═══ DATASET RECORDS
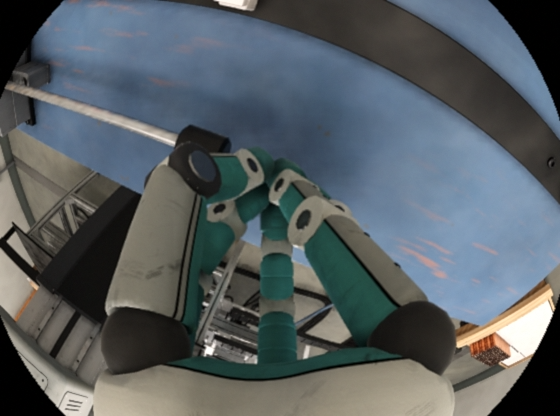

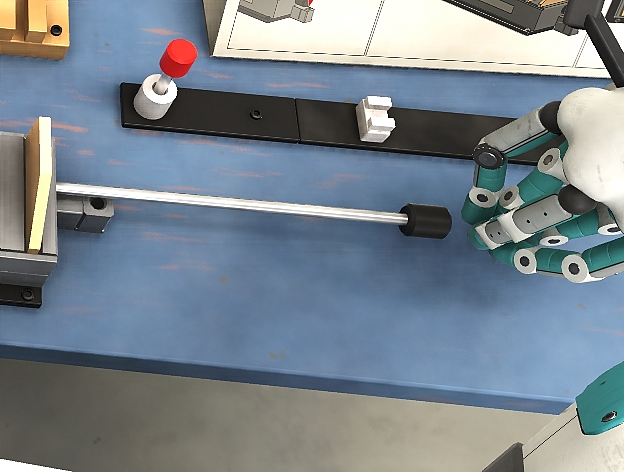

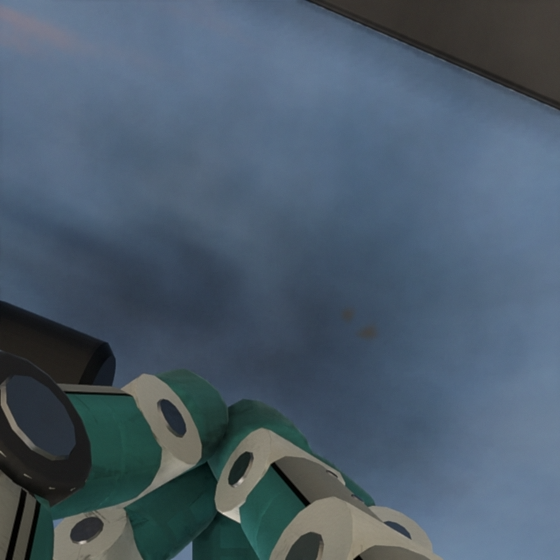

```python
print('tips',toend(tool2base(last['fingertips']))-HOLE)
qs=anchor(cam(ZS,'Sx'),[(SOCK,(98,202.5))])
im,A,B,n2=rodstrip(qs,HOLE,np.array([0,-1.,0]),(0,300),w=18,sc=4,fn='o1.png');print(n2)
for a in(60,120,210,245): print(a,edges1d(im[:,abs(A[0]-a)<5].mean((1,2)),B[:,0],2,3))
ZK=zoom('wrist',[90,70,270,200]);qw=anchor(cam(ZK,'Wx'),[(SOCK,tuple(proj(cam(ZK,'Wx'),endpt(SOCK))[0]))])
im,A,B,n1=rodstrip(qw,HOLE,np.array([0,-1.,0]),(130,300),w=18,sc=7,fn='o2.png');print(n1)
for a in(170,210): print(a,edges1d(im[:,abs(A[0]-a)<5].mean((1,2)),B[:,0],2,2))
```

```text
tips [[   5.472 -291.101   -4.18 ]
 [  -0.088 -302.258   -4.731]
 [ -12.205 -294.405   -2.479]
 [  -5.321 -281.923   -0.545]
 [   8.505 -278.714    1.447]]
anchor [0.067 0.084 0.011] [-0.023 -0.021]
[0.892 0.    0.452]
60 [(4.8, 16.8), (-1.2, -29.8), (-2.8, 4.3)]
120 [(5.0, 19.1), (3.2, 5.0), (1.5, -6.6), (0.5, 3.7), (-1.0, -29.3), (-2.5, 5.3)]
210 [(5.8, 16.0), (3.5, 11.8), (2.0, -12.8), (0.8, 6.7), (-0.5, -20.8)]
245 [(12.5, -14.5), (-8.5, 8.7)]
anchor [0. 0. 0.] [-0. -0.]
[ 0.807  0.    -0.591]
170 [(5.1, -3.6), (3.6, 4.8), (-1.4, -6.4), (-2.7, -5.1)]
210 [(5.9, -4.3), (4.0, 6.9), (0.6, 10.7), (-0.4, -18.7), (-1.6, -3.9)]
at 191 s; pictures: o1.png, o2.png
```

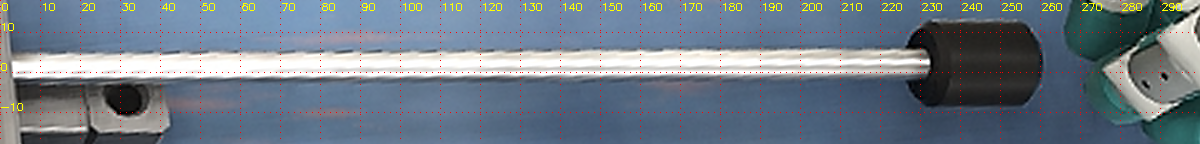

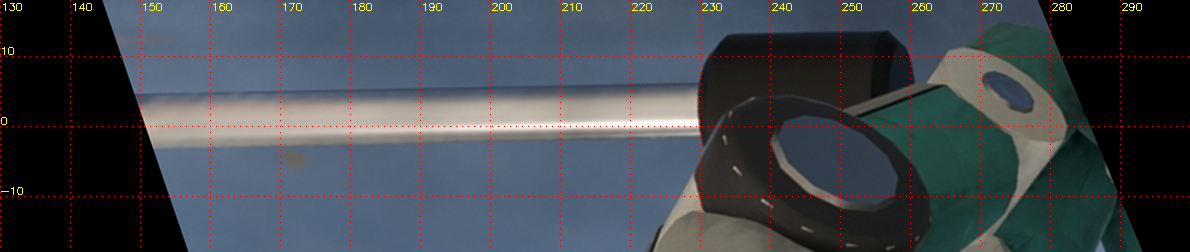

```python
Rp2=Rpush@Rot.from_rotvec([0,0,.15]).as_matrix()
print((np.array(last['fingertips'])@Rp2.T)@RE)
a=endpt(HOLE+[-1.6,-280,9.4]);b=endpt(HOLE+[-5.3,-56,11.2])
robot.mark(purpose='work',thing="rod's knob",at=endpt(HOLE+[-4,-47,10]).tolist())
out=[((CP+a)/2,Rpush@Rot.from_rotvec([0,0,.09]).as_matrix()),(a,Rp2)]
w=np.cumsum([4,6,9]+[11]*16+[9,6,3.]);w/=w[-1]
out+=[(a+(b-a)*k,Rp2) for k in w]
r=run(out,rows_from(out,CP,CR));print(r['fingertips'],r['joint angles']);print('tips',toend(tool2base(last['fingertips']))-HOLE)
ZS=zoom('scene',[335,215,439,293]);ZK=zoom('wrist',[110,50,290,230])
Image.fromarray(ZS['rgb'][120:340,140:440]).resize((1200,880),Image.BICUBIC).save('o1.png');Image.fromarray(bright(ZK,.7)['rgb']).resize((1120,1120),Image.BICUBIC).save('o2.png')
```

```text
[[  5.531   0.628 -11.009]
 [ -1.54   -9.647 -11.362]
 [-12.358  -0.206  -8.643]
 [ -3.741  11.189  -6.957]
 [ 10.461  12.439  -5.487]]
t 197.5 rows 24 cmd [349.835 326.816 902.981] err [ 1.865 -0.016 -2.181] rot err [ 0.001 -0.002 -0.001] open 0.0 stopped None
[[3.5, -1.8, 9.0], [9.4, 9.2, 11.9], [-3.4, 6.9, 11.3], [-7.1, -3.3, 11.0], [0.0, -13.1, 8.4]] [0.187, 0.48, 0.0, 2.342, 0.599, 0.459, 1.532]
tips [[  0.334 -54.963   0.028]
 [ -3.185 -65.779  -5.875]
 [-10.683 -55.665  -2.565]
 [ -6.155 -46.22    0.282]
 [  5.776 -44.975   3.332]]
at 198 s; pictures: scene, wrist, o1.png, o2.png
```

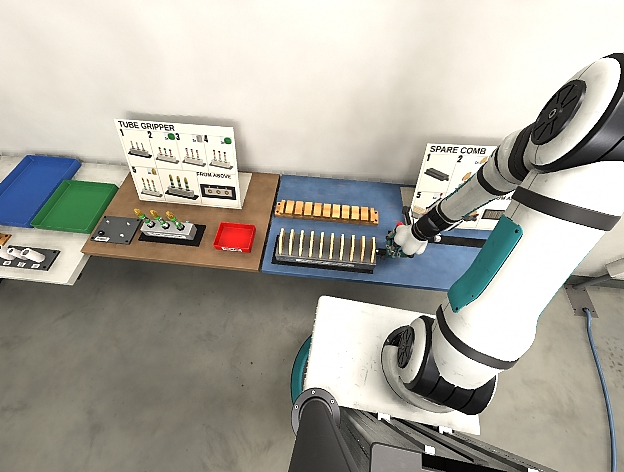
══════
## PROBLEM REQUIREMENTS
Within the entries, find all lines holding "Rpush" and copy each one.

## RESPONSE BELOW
Rp2=Rpush@Rot.from_rotvec([0,0,.15]).as_matrix()
out=[((CP+a)/2,Rpush@Rot.from_rotvec([0,0,.09]).as_matrix()),(a,Rp2)]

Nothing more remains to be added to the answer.